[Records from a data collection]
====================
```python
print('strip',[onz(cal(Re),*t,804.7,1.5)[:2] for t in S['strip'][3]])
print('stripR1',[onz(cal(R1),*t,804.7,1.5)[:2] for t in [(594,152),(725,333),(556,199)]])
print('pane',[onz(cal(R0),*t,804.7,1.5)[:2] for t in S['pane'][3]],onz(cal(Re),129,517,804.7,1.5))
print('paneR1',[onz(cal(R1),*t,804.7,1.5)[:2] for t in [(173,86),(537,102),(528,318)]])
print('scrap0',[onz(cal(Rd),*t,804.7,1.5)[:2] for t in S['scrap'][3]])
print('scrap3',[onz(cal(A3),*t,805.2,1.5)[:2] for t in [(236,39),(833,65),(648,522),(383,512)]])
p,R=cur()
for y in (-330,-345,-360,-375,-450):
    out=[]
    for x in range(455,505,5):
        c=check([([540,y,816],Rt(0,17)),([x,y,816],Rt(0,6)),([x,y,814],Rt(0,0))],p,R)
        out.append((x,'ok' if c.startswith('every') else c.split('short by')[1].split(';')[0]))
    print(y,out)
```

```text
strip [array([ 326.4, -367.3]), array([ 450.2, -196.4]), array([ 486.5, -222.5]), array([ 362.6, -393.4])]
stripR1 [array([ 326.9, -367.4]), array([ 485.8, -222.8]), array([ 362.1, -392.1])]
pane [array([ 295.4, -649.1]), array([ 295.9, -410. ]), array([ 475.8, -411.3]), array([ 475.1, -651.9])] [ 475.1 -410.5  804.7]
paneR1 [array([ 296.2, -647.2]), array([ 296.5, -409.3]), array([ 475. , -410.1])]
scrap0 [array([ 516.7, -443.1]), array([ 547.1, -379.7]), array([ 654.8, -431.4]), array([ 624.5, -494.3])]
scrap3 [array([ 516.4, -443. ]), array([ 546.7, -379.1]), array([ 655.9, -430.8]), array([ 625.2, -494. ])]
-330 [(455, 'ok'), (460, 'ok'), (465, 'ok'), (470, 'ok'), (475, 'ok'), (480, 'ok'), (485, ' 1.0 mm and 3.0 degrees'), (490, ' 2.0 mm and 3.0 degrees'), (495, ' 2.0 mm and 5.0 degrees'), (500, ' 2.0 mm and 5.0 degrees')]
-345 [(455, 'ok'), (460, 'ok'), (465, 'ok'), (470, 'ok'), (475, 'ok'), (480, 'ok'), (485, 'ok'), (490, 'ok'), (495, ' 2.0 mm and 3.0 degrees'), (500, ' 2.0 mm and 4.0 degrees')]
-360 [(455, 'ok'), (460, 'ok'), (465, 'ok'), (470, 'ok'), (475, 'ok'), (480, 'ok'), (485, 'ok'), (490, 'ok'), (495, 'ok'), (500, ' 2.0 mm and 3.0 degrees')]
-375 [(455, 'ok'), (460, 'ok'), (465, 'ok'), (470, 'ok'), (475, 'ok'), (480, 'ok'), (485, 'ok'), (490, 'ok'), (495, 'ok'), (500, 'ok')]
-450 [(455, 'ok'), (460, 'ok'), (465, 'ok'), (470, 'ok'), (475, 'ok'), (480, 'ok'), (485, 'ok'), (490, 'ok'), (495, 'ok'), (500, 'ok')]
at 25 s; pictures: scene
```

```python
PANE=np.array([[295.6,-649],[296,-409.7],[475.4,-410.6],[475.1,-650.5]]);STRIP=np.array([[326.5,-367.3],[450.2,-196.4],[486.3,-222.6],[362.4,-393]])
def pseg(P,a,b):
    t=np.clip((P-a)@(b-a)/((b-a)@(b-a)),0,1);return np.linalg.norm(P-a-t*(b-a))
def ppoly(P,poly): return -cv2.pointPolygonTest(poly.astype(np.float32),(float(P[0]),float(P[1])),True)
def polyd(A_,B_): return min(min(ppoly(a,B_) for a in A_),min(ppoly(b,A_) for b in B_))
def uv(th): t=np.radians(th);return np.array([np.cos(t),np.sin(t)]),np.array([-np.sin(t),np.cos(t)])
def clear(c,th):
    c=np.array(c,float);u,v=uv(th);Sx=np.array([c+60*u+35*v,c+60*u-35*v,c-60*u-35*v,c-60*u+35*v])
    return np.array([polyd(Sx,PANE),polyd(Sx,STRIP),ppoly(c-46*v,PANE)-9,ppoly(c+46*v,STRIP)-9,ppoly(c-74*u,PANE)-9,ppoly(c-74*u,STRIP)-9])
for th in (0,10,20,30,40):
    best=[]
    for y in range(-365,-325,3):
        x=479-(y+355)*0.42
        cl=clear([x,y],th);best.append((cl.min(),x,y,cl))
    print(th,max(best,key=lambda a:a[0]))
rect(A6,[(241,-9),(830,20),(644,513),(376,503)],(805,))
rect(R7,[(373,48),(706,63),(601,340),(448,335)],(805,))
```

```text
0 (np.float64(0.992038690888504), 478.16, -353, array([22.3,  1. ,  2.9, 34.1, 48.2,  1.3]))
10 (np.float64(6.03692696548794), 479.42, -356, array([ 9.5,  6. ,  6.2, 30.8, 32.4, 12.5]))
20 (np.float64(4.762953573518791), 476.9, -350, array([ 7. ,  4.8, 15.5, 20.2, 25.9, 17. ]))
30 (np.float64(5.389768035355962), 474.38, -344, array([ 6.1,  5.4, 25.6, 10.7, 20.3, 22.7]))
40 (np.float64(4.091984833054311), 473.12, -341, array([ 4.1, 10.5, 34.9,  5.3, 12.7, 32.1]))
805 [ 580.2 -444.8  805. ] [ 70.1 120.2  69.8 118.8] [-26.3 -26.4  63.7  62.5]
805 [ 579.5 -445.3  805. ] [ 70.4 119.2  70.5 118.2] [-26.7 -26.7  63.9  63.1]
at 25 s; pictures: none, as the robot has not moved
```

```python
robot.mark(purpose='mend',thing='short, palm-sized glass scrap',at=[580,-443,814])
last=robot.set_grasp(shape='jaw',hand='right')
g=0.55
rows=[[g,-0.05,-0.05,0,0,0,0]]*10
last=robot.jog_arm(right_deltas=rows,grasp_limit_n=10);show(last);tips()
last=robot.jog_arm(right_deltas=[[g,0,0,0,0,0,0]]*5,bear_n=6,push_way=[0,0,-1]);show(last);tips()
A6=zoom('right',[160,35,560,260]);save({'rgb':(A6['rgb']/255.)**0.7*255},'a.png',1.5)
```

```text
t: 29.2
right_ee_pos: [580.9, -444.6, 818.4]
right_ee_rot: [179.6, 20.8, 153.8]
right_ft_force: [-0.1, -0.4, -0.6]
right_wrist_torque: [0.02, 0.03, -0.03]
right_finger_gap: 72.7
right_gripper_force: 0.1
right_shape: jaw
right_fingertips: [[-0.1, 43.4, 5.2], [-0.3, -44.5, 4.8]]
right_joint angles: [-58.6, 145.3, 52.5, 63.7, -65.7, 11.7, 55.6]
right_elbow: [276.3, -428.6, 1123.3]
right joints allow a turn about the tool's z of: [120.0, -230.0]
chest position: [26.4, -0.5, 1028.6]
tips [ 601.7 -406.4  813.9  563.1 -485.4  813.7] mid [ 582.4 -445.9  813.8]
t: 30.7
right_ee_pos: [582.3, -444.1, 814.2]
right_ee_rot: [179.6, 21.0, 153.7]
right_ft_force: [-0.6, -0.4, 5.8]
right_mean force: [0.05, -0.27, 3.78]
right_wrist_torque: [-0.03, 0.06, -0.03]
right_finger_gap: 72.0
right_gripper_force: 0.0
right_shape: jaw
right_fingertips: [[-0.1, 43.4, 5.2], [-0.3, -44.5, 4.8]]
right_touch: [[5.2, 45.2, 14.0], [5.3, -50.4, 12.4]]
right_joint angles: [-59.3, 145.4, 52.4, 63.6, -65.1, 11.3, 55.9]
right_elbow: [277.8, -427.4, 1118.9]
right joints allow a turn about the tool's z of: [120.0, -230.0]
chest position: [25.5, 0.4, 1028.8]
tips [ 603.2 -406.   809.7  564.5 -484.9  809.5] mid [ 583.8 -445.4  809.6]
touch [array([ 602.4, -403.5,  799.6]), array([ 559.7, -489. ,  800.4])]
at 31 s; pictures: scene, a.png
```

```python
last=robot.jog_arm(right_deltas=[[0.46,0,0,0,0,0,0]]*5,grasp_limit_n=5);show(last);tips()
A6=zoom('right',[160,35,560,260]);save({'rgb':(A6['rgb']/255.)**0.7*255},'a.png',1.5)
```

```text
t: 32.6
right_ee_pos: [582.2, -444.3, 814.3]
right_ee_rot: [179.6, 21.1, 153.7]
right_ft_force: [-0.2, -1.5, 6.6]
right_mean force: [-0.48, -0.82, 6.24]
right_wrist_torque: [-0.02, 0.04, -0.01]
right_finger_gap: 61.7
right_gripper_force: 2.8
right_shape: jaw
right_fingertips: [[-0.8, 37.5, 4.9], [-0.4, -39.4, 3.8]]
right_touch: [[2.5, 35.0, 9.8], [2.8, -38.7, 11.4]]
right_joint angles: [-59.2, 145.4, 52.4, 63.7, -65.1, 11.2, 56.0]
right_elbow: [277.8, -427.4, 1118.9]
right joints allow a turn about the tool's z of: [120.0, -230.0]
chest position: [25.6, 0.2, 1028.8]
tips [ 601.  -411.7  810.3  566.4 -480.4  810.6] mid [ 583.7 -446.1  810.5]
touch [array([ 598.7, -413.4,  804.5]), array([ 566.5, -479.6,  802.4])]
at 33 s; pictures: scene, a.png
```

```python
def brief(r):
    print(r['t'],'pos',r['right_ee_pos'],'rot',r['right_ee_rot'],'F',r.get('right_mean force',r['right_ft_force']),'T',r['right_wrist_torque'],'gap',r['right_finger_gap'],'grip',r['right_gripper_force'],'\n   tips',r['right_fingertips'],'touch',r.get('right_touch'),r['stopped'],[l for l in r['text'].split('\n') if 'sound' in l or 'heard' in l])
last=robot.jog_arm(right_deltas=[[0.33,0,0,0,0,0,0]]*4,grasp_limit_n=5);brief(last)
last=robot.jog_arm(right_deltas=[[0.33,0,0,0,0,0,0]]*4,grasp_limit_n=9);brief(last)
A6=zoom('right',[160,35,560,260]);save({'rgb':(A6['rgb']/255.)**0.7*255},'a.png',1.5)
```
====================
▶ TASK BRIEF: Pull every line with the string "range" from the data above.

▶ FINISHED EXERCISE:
    for x in range(455,505,5):
    for y in range(-365,-325,3):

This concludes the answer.